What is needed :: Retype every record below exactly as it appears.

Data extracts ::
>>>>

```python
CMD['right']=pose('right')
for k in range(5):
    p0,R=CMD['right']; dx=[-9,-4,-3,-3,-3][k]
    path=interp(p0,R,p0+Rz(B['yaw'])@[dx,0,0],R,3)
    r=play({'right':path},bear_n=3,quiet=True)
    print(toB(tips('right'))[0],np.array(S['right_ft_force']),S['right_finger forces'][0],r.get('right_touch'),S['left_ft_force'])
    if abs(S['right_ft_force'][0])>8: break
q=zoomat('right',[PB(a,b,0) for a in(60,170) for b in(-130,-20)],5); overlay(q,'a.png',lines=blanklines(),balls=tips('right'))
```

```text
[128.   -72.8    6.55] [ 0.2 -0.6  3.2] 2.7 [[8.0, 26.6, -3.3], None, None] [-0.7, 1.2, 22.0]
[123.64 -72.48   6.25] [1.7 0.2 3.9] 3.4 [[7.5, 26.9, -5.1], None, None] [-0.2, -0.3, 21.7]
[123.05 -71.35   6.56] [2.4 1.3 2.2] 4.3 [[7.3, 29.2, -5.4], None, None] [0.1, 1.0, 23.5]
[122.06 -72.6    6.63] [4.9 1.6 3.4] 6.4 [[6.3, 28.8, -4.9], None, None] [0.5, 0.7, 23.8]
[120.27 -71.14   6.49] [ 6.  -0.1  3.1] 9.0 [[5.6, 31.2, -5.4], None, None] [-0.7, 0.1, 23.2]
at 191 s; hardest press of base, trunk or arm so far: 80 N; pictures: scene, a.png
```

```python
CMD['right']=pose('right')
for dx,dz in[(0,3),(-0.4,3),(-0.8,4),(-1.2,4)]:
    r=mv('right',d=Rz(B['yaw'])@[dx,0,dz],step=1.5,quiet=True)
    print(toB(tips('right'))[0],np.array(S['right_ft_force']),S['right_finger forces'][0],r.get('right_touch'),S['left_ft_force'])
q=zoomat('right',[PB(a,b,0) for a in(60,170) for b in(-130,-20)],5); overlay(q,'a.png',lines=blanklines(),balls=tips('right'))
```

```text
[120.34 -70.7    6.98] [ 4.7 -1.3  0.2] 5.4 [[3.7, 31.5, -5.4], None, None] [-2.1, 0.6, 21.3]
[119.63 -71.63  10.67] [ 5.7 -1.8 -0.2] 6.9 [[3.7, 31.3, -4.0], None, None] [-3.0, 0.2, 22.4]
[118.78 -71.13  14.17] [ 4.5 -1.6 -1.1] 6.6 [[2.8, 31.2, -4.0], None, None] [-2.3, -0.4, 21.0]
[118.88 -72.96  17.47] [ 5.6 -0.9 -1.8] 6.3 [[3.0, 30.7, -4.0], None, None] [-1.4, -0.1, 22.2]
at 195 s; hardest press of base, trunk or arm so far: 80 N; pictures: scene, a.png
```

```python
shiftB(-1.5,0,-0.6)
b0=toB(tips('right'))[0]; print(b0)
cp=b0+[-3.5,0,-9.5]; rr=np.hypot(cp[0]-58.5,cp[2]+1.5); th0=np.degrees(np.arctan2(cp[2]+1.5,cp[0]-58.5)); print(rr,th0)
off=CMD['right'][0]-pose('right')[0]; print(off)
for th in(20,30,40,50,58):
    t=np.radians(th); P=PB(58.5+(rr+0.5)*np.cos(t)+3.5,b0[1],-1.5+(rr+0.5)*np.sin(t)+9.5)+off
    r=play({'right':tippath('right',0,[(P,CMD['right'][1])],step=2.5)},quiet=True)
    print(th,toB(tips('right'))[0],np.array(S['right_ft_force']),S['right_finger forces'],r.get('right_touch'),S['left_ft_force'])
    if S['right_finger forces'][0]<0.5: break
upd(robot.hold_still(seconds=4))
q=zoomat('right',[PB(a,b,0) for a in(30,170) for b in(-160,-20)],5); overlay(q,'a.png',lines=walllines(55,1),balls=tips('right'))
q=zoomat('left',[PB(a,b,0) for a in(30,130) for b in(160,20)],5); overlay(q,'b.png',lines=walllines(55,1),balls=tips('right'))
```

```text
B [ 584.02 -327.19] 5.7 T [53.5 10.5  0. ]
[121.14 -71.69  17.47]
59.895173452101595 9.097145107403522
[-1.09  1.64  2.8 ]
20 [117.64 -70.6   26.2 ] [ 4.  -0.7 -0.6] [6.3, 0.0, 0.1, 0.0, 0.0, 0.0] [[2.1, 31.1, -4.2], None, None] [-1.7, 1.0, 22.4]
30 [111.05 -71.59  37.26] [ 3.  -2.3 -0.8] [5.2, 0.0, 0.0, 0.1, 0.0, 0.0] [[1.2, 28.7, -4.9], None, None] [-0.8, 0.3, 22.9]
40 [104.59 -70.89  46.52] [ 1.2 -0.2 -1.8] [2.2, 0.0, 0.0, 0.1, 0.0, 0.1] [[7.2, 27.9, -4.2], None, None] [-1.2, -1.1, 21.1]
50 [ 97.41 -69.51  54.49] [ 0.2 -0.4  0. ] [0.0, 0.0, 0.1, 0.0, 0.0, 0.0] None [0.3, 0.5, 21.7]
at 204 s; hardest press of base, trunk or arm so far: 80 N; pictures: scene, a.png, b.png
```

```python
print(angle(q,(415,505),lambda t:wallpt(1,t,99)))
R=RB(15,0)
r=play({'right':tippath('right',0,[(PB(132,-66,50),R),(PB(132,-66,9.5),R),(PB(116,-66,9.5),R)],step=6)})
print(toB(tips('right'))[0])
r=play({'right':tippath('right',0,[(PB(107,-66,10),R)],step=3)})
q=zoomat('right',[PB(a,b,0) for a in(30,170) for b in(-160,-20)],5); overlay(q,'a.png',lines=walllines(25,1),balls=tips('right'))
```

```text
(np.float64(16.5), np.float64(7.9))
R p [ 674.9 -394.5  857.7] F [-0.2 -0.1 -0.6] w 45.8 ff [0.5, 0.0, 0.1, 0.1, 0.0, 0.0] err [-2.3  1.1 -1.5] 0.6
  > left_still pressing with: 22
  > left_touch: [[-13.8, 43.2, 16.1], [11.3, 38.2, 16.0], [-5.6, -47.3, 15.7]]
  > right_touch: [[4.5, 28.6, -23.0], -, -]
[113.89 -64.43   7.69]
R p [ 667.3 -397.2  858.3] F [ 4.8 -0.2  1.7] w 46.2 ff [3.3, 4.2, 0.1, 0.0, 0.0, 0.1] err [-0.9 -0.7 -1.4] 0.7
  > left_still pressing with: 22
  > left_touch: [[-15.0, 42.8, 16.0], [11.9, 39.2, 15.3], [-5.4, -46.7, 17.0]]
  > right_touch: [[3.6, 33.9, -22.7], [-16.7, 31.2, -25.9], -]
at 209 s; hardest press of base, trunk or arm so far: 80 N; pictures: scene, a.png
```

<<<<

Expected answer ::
```python
CMD['right']=pose('right')
for k in range(5):
    p0,R=CMD['right']; dx=[-9,-4,-3,-3,-3][k]
    path=interp(p0,R,p0+Rz(B['yaw'])@[dx,0,0],R,3)
    r=play({'right':path},bear_n=3,quiet=True)
    print(toB(tips('right'))[0],np.array(S['right_ft_force']),S['right_finger forces'][0],r.get('right_touch'),S['left_ft_force'])
    if abs(S['right_ft_force'][0])>8: break
q=zoomat('right',[PB(a,b,0) for a in(60,170) for b in(-130,-20)],5); overlay(q,'a.png',lines=blanklines(),balls=tips('right'))
```

```text
[128.   -72.8    6.55] [ 0.2 -0.6  3.2] 2.7 [[8.0, 26.6, -3.3], None, None] [-0.7, 1.2, 22.0]
[123.64 -72.48   6.25] [1.7 0.2 3.9] 3.4 [[7.5, 26.9, -5.1], None, None] [-0.2, -0.3, 21.7]
[123.05 -71.35   6.56] [2.4 1.3 2.2] 4.3 [[7.3, 29.2, -5.4], None, None] [0.1, 1.0, 23.5]
[122.06 -72.6    6.63] [4.9 1.6 3.4] 6.4 [[6.3, 28.8, -4.9], None, None] [0.5, 0.7, 23.8]
[120.27 -71.14   6.49] [ 6.  -0.1  3.1] 9.0 [[5.6, 31.2, -5.4], None, None] [-0.7, 0.1, 23.2]
at 191 s; hardest press of base, trunk or arm so far: 80 N; pictures: scene, a.png
```

```python
CMD['right']=pose('right')
for dx,dz in[(0,3),(-0.4,3),(-0.8,4),(-1.2,4)]:
    r=mv('right',d=Rz(B['yaw'])@[dx,0,dz],step=1.5,quiet=True)
    print(toB(tips('right'))[0],np.array(S['right_ft_force']),S['right_finger forces'][0],r.get('right_touch'),S['left_ft_force'])
q=zoomat('right',[PB(a,b,0) for a in(60,170) for b in(-130,-20)],5); overlay(q,'a.png',lines=blanklines(),balls=tips('right'))
```

```text
[120.34 -70.7    6.98] [ 4.7 -1.3  0.2] 5.4 [[3.7, 31.5, -5.4], None, None] [-2.1, 0.6, 21.3]
[119.63 -71.63  10.67] [ 5.7 -1.8 -0.2] 6.9 [[3.7, 31.3, -4.0], None, None] [-3.0, 0.2, 22.4]
[118.78 -71.13  14.17] [ 4.5 -1.6 -1.1] 6.6 [[2.8, 31.2, -4.0], None, None] [-2.3, -0.4, 21.0]
[118.88 -72.96  17.47] [ 5.6 -0.9 -1.8] 6.3 [[3.0, 30.7, -4.0], None, None] [-1.4, -0.1, 22.2]
at 195 s; hardest press of base, trunk or arm so far: 80 N; pictures: scene, a.png
```

```python
shiftB(-1.5,0,-0.6)
b0=toB(tips('right'))[0]; print(b0)
cp=b0+[-3.5,0,-9.5]; rr=np.hypot(cp[0]-58.5,cp[2]+1.5); th0=np.degrees(np.arctan2(cp[2]+1.5,cp[0]-58.5)); print(rr,th0)
off=CMD['right'][0]-pose('right')[0]; print(off)
for th in(20,30,40,50,58):
    t=np.radians(th); P=PB(58.5+(rr+0.5)*np.cos(t)+3.5,b0[1],-1.5+(rr+0.5)*np.sin(t)+9.5)+off
    r=play({'right':tippath('right',0,[(P,CMD['right'][1])],step=2.5)},quiet=True)
    print(th,toB(tips('right'))[0],np.array(S['right_ft_force']),S['right_finger forces'],r.get('right_touch'),S['left_ft_force'])
    if S['right_finger forces'][0]<0.5: break
upd(robot.hold_still(seconds=4))
q=zoomat('right',[PB(a,b,0) for a in(30,170) for b in(-160,-20)],5); overlay(q,'a.png',lines=walllines(55,1),balls=tips('right'))
q=zoomat('left',[PB(a,b,0) for a in(30,130) for b in(160,20)],5); overlay(q,'b.png',lines=walllines(55,1),balls=tips('right'))
```

```text
B [ 584.02 -327.19] 5.7 T [53.5 10.5  0. ]
[121.14 -71.69  17.47]
59.895173452101595 9.097145107403522
[-1.09  1.64  2.8 ]
20 [117.64 -70.6   26.2 ] [ 4.  -0.7 -0.6] [6.3, 0.0, 0.1, 0.0, 0.0, 0.0] [[2.1, 31.1, -4.2], None, None] [-1.7, 1.0, 22.4]
30 [111.05 -71.59  37.26] [ 3.  -2.3 -0.8] [5.2, 0.0, 0.0, 0.1, 0.0, 0.0] [[1.2, 28.7, -4.9], None, None] [-0.8, 0.3, 22.9]
40 [104.59 -70.89  46.52] [ 1.2 -0.2 -1.8] [2.2, 0.0, 0.0, 0.1, 0.0, 0.1] [[7.2, 27.9, -4.2], None, None] [-1.2, -1.1, 21.1]
50 [ 97.41 -69.51  54.49] [ 0.2 -0.4  0. ] [0.0, 0.0, 0.1, 0.0, 0.0, 0.0] None [0.3, 0.5, 21.7]
at 204 s; hardest press of base, trunk or arm so far: 80 N; pictures: scene, a.png, b.png
```

```python
print(angle(q,(415,505),lambda t:wallpt(1,t,99)))
R=RB(15,0)
r=play({'right':tippath('right',0,[(PB(132,-66,50),R),(PB(132,-66,9.5),R),(PB(116,-66,9.5),R)],step=6)})
print(toB(tips('right'))[0])
r=play({'right':tippath('right',0,[(PB(107,-66,10),R)],step=3)})
q=zoomat('right',[PB(a,b,0) for a in(30,170) for b in(-160,-20)],5); overlay(q,'a.png',lines=walllines(25,1),balls=tips('right'))
```

```text
(np.float64(16.5), np.float64(7.9))
R p [ 674.9 -394.5  857.7] F [-0.2 -0.1 -0.6] w 45.8 ff [0.5, 0.0, 0.1, 0.1, 0.0, 0.0] err [-2.3  1.1 -1.5] 0.6
  > left_still pressing with: 22
  > left_touch: [[-13.8, 43.2, 16.1], [11.3, 38.2, 16.0], [-5.6, -47.3, 15.7]]
  > right_touch: [[4.5, 28.6, -23.0], -, -]
[113.89 -64.43   7.69]
R p [ 667.3 -397.2  858.3] F [ 4.8 -0.2  1.7] w 46.2 ff [3.3, 4.2, 0.1, 0.0, 0.0, 0.1] err [-0.9 -0.7 -1.4] 0.7
  > left_still pressing with: 22
  > left_touch: [[-15.0, 42.8, 16.0], [11.9, 39.2, 15.3], [-5.4, -46.7, 17.0]]
  > right_touch: [[3.6, 33.9, -22.7], [-16.7, 31.2, -25.9], -]
at 209 s; hardest press of base, trunk or arm so far: 80 N; pictures: scene, a.png
```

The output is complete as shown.